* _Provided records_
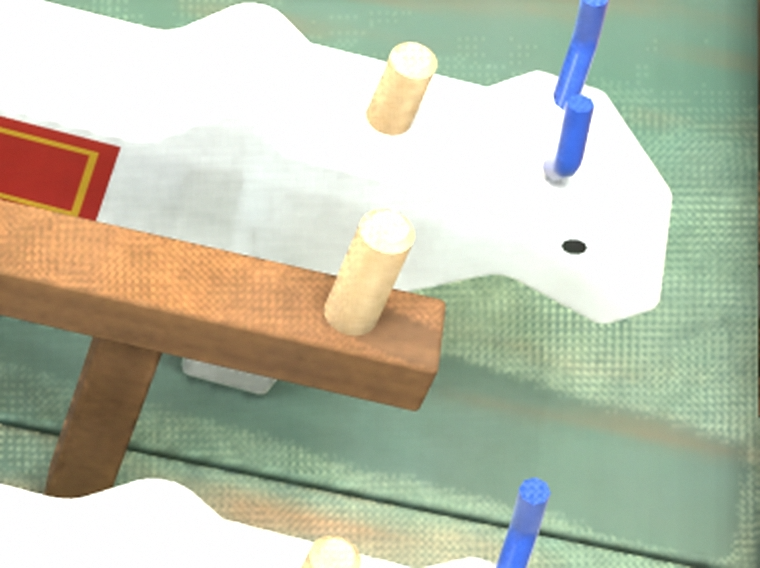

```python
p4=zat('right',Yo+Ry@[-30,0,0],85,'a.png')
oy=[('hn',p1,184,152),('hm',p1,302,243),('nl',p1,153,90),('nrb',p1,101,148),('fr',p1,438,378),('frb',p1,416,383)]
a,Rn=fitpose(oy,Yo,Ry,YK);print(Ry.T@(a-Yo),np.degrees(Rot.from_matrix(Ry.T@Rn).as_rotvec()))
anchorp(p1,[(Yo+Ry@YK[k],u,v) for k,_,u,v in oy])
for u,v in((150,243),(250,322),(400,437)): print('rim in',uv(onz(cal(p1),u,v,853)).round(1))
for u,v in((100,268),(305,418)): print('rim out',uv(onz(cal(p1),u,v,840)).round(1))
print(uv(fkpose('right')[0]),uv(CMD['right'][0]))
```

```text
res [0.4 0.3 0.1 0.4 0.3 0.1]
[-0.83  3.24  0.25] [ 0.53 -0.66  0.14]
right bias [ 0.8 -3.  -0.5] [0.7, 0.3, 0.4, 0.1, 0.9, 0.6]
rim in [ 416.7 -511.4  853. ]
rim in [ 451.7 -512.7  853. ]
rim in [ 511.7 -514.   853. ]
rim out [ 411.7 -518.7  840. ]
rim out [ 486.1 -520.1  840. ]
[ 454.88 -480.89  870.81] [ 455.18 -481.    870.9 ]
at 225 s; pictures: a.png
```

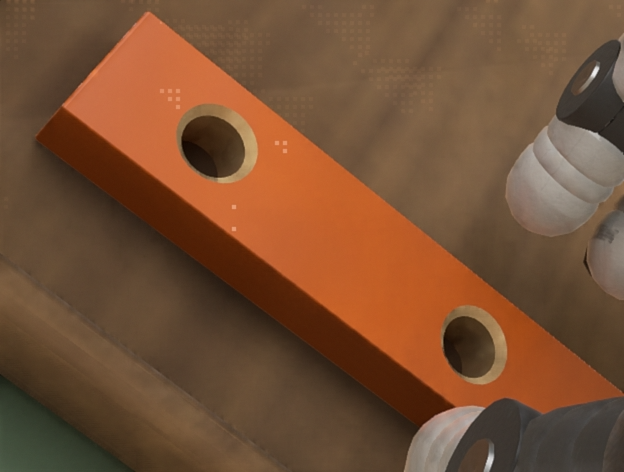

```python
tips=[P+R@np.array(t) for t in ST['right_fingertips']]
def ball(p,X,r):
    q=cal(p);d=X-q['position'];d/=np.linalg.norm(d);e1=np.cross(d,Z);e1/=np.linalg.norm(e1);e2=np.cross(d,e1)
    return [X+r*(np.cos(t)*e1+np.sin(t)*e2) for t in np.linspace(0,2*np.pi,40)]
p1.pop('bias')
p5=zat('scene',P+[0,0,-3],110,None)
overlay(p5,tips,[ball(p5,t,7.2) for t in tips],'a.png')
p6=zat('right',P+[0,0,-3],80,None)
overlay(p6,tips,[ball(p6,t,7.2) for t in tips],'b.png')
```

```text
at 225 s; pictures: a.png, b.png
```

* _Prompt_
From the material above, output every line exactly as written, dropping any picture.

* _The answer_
```python
p4=zat('right',Yo+Ry@[-30,0,0],85,'a.png')
oy=[('hn',p1,184,152),('hm',p1,302,243),('nl',p1,153,90),('nrb',p1,101,148),('fr',p1,438,378),('frb',p1,416,383)]
a,Rn=fitpose(oy,Yo,Ry,YK);print(Ry.T@(a-Yo),np.degrees(Rot.from_matrix(Ry.T@Rn).as_rotvec()))
anchorp(p1,[(Yo+Ry@YK[k],u,v) for k,_,u,v in oy])
for u,v in((150,243),(250,322),(400,437)): print('rim in',uv(onz(cal(p1),u,v,853)).round(1))
for u,v in((100,268),(305,418)): print('rim out',uv(onz(cal(p1),u,v,840)).round(1))
print(uv(fkpose('right')[0]),uv(CMD['right'][0]))
```

```text
res [0.4 0.3 0.1 0.4 0.3 0.1]
[-0.83  3.24  0.25] [ 0.53 -0.66  0.14]
right bias [ 0.8 -3.  -0.5] [0.7, 0.3, 0.4, 0.1, 0.9, 0.6]
rim in [ 416.7 -511.4  853. ]
rim in [ 451.7 -512.7  853. ]
rim in [ 511.7 -514.   853. ]
rim out [ 411.7 -518.7  840. ]
rim out [ 486.1 -520.1  840. ]
[ 454.88 -480.89  870.81] [ 455.18 -481.    870.9 ]
at 225 s; pictures: a.png
```


```python
tips=[P+R@np.array(t) for t in ST['right_fingertips']]
def ball(p,X,r):
    q=cal(p);d=X-q['position'];d/=np.linalg.norm(d);e1=np.cross(d,Z);e1/=np.linalg.norm(e1);e2=np.cross(d,e1)
    return [X+r*(np.cos(t)*e1+np.sin(t)*e2) for t in np.linspace(0,2*np.pi,40)]
p1.pop('bias')
p5=zat('scene',P+[0,0,-3],110,None)
overlay(p5,tips,[ball(p5,t,7.2) for t in tips],'a.png')
p6=zat('right',P+[0,0,-3],80,None)
overlay(p6,tips,[ball(p6,t,7.2) for t in tips],'b.png')
```

```text
at 225 s; pictures: a.png, b.png
```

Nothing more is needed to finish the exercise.